Tutti abbiamo sentito parlare almeno una volta di pesticidi, o, più in generale di sostanze chimiche utilizzate per produrre il nostro cibo, qualcuno avrà sentito parlare anche di interferenti endocrini (1) e di come queste siano dannose per la nostra salute, ma poi purtroppo nella quotidianità tendiamo a sottovalutarle. I cibi biologici passano in secondo piano, perché costosi o difficili da reperire, con il risultato che passiamo al supermercato sotto casa, magari pensando “vabbè, per una volta ogni tanto, cosa vuoi che succeda?” o ancora, finiamo con il mangiare spesso fuori casa senza preoccuparci troppo di quello che ci propinano il ristorante o il bar di turno, senza cercare veramente una soluzione alternativa perché sottovalutiamo sempre l’impatto della qualità degli alimenti sulla nostra salute. Forse non abbiamo ancora la piena consapevolezza di cosa ci accade non solo mangiando cibi contaminati, ma anche scegliendo prodotti industriali di diverso tipo (dai cosmetici agli utensili da cucina per esempio) e adottando certi comportamenti nella vita quotidiana che ci espongono maggiormente alle sostanze tossiche come fumare, cucinare alla griglia o camminare ai bordi di strade o di coltivazioni intensive. Spesso, poi, non viene considerato dal consumatore l’effetto che queste sostanze hanno sulla salute della terra, degli animali e delle acque e che, di conseguenza, si ripercuote sulla nostra.

Ma vediamo meglio di cosa si tratta…

Cosa sono

A livello mondiale, la FAO definisce come pesticida “qualsiasi sostanza, singola o miscelata con altre, destinata a distruggere o controllare qualsiasi organismo nocivo, a impedirne o prevenirne i danni, inclusi i vettori di malattie umane e animali, le specie indesiderate di piante o animali che causano danni o comunque interferiscono durante la produzione, la lavorazione, la conservazione, il trasporto e la commercializzazione di cibo, di derrate alimentari, di legname e suoi derivati, di alimenti zootecnici, nonché le sostanze che possono essere destinate agli animali per il controllo di insetti, acari o altri organismi nocivi somministrate o applicate ad essi.

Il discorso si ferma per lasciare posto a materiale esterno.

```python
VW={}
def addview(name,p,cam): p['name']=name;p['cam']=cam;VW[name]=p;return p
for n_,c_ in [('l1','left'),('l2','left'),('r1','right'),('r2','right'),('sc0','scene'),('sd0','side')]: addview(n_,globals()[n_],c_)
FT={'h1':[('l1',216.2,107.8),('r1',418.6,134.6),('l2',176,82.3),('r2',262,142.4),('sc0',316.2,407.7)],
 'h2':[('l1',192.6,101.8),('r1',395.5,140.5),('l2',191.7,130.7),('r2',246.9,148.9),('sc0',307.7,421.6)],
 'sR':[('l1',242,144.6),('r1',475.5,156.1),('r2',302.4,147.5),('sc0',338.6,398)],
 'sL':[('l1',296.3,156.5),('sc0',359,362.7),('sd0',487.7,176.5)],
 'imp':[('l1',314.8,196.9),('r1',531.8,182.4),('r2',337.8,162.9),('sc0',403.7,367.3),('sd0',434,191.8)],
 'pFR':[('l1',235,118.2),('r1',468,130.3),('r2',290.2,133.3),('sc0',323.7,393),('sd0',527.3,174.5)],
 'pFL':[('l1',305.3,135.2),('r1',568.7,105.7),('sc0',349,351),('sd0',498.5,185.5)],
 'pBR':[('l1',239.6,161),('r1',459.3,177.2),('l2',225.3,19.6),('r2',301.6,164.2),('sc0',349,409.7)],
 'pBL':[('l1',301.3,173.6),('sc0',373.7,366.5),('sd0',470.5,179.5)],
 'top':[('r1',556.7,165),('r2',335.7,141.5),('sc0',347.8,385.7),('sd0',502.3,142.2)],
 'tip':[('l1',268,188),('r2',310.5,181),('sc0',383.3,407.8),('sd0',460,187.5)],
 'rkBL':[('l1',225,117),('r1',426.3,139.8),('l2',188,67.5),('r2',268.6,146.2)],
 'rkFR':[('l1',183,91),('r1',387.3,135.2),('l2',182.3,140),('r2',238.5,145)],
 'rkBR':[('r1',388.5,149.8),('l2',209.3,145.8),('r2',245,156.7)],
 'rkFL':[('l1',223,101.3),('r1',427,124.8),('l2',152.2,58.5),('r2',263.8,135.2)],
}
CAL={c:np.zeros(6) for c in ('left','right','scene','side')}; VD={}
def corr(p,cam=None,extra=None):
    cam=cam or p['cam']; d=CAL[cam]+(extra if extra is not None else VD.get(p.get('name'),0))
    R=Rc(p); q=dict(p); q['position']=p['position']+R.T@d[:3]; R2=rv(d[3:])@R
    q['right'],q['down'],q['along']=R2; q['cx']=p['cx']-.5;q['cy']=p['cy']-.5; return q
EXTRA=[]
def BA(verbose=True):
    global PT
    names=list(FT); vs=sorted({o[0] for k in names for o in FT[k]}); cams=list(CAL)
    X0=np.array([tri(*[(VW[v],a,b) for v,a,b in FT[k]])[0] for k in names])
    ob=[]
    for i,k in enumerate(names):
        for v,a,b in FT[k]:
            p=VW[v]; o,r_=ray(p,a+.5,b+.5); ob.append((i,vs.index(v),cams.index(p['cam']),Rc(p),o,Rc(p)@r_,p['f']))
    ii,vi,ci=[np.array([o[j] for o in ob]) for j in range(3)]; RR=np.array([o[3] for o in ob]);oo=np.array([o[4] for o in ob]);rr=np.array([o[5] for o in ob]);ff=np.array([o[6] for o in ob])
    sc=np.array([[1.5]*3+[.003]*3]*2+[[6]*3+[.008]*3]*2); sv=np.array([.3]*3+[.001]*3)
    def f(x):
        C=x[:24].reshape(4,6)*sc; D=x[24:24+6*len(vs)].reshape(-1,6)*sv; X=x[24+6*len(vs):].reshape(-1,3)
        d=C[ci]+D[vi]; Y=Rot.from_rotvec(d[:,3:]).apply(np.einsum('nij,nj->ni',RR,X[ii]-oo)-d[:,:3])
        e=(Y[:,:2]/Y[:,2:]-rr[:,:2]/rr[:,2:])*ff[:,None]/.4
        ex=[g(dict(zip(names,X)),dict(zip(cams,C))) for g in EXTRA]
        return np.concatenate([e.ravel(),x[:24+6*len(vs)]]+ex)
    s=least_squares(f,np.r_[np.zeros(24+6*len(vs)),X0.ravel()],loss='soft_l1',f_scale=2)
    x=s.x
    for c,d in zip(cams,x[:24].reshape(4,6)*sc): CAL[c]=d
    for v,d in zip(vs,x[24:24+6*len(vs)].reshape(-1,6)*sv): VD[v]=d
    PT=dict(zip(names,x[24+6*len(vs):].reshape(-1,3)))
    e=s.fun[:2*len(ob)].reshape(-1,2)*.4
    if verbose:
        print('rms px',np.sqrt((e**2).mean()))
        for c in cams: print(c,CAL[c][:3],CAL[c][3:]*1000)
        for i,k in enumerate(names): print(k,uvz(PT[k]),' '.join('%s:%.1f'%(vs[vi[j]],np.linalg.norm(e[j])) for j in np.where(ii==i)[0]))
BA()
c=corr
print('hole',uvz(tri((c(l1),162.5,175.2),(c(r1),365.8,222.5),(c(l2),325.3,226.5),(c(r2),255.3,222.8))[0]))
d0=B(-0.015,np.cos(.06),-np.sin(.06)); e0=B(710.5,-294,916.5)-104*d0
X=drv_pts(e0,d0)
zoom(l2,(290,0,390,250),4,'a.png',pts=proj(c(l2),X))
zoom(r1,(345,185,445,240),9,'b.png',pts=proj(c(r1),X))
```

Sono incluse le sostanze che agiscono come regolatori di crescita delle piante, defoglianti, disseccanti, diradanti o anticascola dei frutti, nonché quelle applicate alle coltivazioni prima o dopo il raccolto per proteggerlo dal deterioramento durante la conservazione e il trasporto. In questa categoria potrebbero rientrare anche i pesticidi naturali (o biopesticidi) che però non hanno la valenza negativa dei pesticidi classici.

Tra i più “famosi” e pericolosi troviamo quelli a base di: mancozeb e folpet (fungicidi),  glifosate e glufonisate ammonio (erbicidi) e clorpirifos (insetticida). il glifosato, ad esempio, è stato classificato dalla IARC (International Agency for Research on Cancer) come “probabile cancerogeno per l’uomo”, mentre il glufosinato ammonio agisce come interferente endocrino, causando problemi di fertilità e danni al feto (2) . Il clorpirifos, invece, sembra danneggiare le capacità mentali e motorie dei bambini in modo progressivo.

 

Pesticidi e salute dell’uomo

Gli effetti sulla salute sono vasti e diversi e dipendono dalla modalità di esposizione, dalla dose, dal sesso e dall’età della persona esposta, dal suo metabolismo e così via.

Si ha tossicità acuta, ad esempio, in agricoltori che utilizzano i prodotti sui propri raccolti senza indossare protezioni: spesso i contadini mettono la maschera per irrorare il pesticida, ma quando successivamente vanno a lavorare i campi non indossano nulla e subiscono una contaminazione massiccia che si può poi verificare analizzando le urine (possono avere una concentrazione di pesticida fino a 4 volte maggiore!).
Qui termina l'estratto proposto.